Phones using the TI chips and Microsoft operating system are likely to show up in Europe during the second half of next year, TI said. Such phones are designed to run on a next-generation network known as GPRS (General Packet Radio Switching) that carries data in packets, like the Internet, allowing for higher-speed traffic. U.S. carrier VoiceStream Wireless has also said it plans to develop a GPRS network in the United States next year.

Design-wise, the TI-Microsoft approach could be a major step forward, as current cell phones that combine PDAs are rather hefty and crude. Qualcomm came out with a combination of a Palm handheld and a cell phone as early as 1998, although the PDQ was heavy and expensive. A revamped version is on its way from Kyocera, while Palm and Motorola plan to release a jointly developed device in 2002 that marries a PDA and a cell phone in a more elegant way.

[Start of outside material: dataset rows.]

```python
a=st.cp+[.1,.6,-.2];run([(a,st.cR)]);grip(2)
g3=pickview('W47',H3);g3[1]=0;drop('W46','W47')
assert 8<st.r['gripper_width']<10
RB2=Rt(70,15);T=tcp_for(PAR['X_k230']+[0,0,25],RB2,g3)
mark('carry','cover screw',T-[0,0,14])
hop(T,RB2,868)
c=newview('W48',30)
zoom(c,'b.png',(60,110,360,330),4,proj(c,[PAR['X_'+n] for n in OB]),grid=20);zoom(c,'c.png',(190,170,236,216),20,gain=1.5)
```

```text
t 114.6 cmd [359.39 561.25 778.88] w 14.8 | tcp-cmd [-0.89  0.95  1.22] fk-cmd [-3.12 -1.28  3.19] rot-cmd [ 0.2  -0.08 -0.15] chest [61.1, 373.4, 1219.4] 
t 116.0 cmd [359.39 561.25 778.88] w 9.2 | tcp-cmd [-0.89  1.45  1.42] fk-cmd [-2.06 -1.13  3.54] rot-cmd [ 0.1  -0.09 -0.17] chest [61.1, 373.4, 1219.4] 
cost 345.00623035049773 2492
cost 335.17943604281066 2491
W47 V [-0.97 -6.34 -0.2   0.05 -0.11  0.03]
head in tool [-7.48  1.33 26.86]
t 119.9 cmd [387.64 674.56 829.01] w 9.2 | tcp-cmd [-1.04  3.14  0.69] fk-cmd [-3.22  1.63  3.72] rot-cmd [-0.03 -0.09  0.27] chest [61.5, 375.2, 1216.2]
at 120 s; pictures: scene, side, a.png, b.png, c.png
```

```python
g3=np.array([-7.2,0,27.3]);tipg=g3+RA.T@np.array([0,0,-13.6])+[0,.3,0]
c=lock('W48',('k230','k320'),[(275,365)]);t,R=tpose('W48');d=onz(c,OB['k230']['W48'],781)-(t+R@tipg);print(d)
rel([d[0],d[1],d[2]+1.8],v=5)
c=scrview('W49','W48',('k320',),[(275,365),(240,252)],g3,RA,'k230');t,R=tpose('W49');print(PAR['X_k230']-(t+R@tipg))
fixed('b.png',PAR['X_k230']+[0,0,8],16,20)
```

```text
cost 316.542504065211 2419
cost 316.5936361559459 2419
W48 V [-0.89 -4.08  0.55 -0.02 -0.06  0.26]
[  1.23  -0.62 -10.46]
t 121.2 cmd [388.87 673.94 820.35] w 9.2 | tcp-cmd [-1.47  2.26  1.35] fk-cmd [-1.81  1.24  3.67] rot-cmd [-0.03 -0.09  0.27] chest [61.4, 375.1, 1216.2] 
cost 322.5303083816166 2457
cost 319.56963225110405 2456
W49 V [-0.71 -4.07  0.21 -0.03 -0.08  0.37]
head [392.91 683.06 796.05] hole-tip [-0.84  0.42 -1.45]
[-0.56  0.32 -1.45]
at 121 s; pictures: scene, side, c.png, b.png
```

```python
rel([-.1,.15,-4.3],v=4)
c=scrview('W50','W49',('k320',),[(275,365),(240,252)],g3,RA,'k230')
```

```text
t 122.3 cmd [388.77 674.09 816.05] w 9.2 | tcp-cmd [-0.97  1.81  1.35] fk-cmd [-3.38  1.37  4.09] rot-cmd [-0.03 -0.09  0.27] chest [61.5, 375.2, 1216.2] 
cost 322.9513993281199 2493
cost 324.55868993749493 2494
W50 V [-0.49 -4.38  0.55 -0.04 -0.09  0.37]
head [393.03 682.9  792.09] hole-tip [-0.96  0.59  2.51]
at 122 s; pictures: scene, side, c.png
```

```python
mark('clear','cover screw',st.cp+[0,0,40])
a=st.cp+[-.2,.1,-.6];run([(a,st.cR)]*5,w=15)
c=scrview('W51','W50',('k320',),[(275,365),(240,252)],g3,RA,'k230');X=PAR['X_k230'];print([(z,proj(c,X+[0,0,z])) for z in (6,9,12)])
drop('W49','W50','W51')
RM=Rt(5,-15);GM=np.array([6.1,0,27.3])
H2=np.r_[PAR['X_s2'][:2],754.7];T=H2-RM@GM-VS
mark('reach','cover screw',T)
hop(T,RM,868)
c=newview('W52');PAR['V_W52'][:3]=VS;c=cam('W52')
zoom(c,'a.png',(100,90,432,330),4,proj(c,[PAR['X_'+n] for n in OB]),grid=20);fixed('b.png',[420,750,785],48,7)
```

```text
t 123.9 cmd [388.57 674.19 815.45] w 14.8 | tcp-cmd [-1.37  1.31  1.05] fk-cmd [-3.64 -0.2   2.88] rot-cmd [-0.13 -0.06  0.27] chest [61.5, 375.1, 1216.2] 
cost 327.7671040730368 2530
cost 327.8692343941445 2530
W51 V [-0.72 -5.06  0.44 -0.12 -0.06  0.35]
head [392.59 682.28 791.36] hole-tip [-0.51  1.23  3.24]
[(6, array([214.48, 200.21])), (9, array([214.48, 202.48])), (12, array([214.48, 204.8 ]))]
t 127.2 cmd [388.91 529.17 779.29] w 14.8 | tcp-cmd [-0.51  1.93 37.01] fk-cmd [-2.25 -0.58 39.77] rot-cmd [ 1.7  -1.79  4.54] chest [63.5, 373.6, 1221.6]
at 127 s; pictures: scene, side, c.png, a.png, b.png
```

In the past, cell phone makers have had to start from scratch when trying to merge the two devices, Microsoft and TI executives said.

"It's just going to make it a lot easier for people who want to develop smart phones," said Mary Starman, product manager for Microsoft's mobile device unit.

The companies did not announce any cell phone makers that are going to use the new design, although marketing materials include a quote from second-tier Taiwanese cell phone maker Acer. Ericsson and Nokia have been using operating systems from Symbian.